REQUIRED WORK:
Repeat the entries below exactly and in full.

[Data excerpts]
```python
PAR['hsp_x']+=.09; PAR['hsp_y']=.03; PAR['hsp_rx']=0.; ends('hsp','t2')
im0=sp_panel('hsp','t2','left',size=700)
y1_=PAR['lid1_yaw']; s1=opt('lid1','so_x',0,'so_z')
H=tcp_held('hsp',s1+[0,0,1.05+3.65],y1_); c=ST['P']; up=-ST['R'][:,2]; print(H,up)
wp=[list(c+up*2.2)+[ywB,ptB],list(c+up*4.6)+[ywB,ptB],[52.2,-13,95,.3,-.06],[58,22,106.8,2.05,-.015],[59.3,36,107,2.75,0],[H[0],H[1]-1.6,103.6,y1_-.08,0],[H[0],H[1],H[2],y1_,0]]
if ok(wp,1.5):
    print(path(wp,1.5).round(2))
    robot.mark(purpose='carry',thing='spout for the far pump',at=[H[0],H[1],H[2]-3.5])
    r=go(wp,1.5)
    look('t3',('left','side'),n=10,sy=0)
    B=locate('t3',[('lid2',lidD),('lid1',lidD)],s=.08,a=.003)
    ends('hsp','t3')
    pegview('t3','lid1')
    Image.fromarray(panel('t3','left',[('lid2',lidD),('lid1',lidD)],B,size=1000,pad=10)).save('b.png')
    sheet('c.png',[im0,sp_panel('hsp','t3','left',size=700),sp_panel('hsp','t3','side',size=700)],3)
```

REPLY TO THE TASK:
```python
PAR['hsp_x']+=.09; PAR['hsp_y']=.03; PAR['hsp_rx']=0.; ends('hsp','t2')
im0=sp_panel('hsp','t2','left',size=700)
y1_=PAR['lid1_yaw']; s1=opt('lid1','so_x',0,'so_z')
H=tcp_held('hsp',s1+[0,0,1.05+3.65],y1_); c=ST['P']; up=-ST['R'][:,2]; print(H,up)
wp=[list(c+up*2.2)+[ywB,ptB],list(c+up*4.6)+[ywB,ptB],[52.2,-13,95,.3,-.06],[58,22,106.8,2.05,-.015],[59.3,36,107,2.75,0],[H[0],H[1]-1.6,103.6,y1_-.08,0],[H[0],H[1],H[2],y1_,0]]
if ok(wp,1.5):
    print(path(wp,1.5).round(2))
    robot.mark(purpose='carry',thing='spout for the far pump',at=[H[0],H[1],H[2]-3.5])
    r=go(wp,1.5)
    look('t3',('left','side'),n=10,sy=0)
    B=locate('t3',[('lid2',lidD),('lid1',lidD)],s=.08,a=.003)
    ends('hsp','t3')
    pegview('t3','lid1')
    Image.fromarray(panel('t3','left',[('lid2',lidD),('lid1',lidD)],B,size=1000,pad=10)).save('b.png')
    sheet('c.png',[im0,sp_panel('hsp','t3','left',size=700),sp_panel('hsp','t3','side',size=700)],3)
```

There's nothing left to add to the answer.